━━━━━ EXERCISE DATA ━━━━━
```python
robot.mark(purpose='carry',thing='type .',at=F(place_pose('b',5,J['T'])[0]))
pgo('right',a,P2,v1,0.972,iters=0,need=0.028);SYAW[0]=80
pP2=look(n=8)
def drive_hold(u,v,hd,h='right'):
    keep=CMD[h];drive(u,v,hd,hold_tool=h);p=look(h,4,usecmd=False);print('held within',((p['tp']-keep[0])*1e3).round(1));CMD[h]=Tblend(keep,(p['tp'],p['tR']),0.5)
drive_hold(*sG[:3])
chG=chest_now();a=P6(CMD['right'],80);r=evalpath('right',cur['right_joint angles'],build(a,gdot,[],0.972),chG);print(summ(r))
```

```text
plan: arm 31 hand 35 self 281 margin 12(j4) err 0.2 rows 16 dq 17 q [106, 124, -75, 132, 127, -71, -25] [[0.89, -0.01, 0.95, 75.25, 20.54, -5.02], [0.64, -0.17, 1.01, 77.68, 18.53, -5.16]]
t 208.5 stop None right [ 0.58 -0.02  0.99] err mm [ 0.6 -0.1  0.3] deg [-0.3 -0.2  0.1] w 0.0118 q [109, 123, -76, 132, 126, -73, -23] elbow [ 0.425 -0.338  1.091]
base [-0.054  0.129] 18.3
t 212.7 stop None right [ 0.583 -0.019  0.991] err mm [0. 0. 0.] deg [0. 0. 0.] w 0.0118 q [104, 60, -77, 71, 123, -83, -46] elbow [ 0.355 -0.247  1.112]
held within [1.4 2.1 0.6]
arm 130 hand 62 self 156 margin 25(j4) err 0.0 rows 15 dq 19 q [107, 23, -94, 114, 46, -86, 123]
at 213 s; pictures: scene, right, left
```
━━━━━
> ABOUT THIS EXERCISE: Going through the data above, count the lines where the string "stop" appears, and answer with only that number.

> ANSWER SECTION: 2